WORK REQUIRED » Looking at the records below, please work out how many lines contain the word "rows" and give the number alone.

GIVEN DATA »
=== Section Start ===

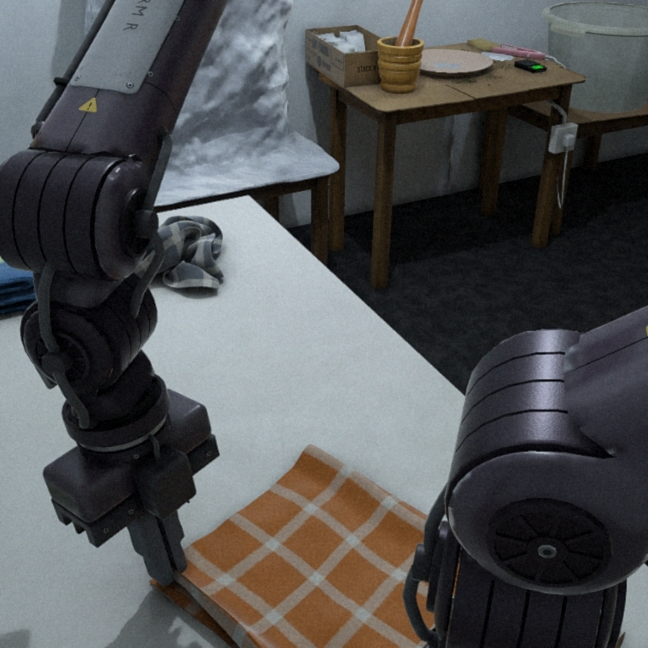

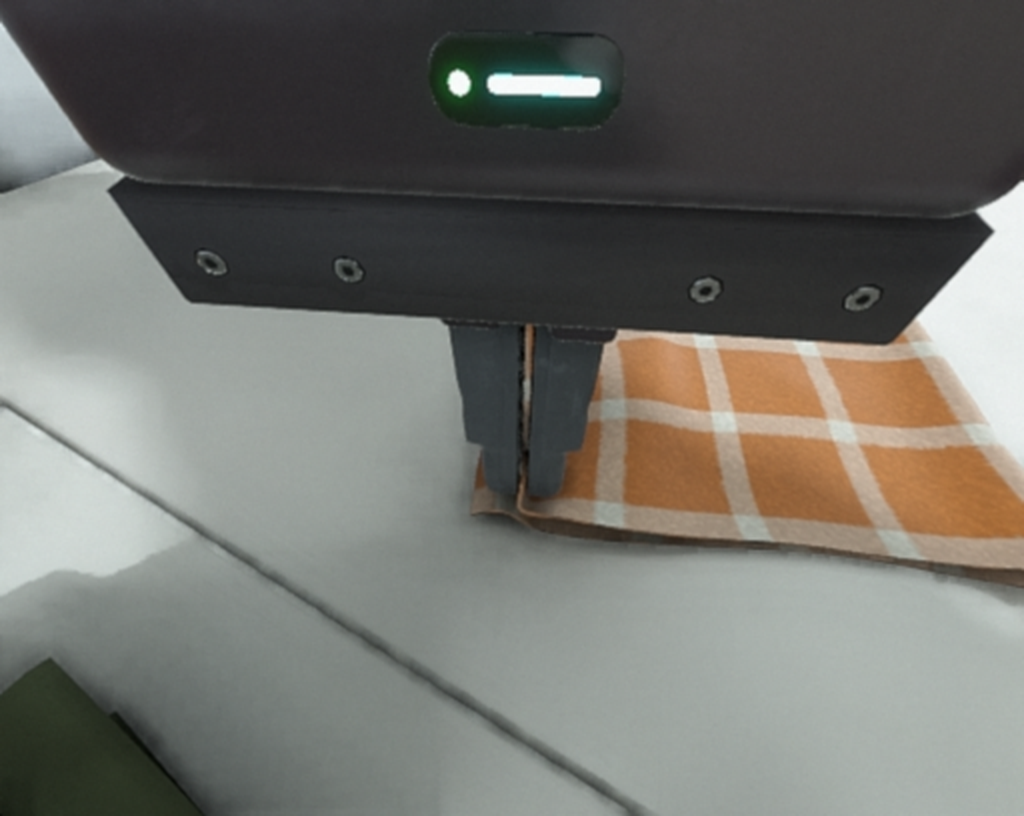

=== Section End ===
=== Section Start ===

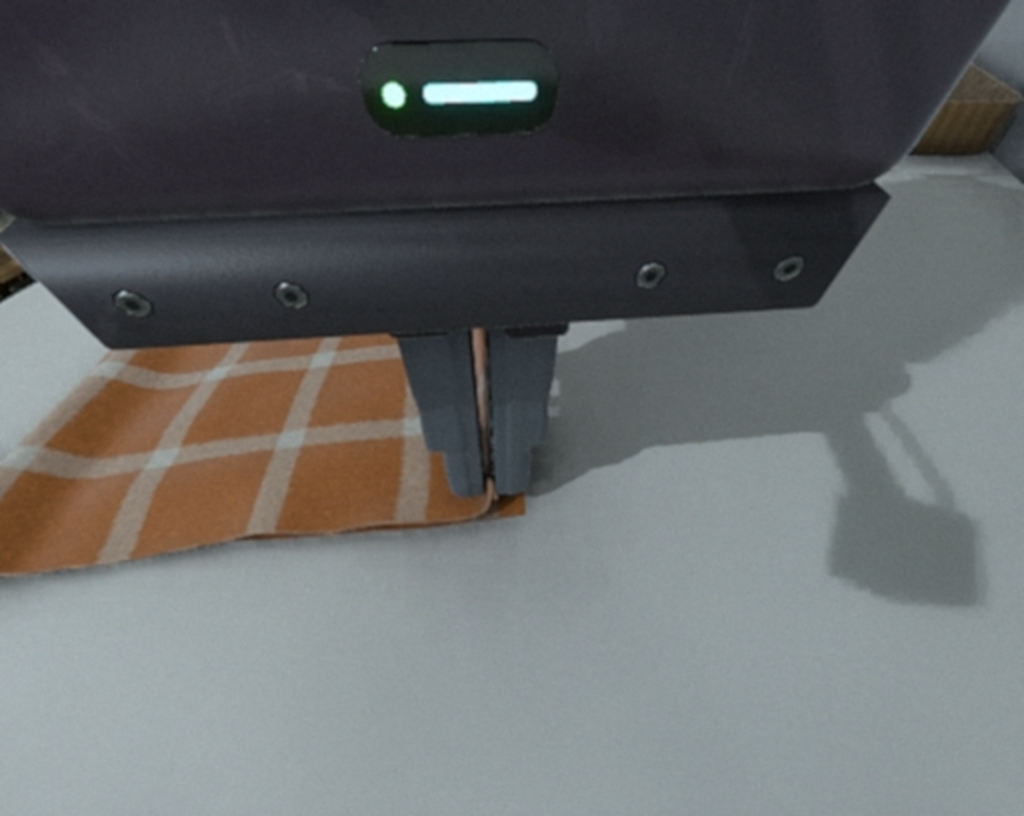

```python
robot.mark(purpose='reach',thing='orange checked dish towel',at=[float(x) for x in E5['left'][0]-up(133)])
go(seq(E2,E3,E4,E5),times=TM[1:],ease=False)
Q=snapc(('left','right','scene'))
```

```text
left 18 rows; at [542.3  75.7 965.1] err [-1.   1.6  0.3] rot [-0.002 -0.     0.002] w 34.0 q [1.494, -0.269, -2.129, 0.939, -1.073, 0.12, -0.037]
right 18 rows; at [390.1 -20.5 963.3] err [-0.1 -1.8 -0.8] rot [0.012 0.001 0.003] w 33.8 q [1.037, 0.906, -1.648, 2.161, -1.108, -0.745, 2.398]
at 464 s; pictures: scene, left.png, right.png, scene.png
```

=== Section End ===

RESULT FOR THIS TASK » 2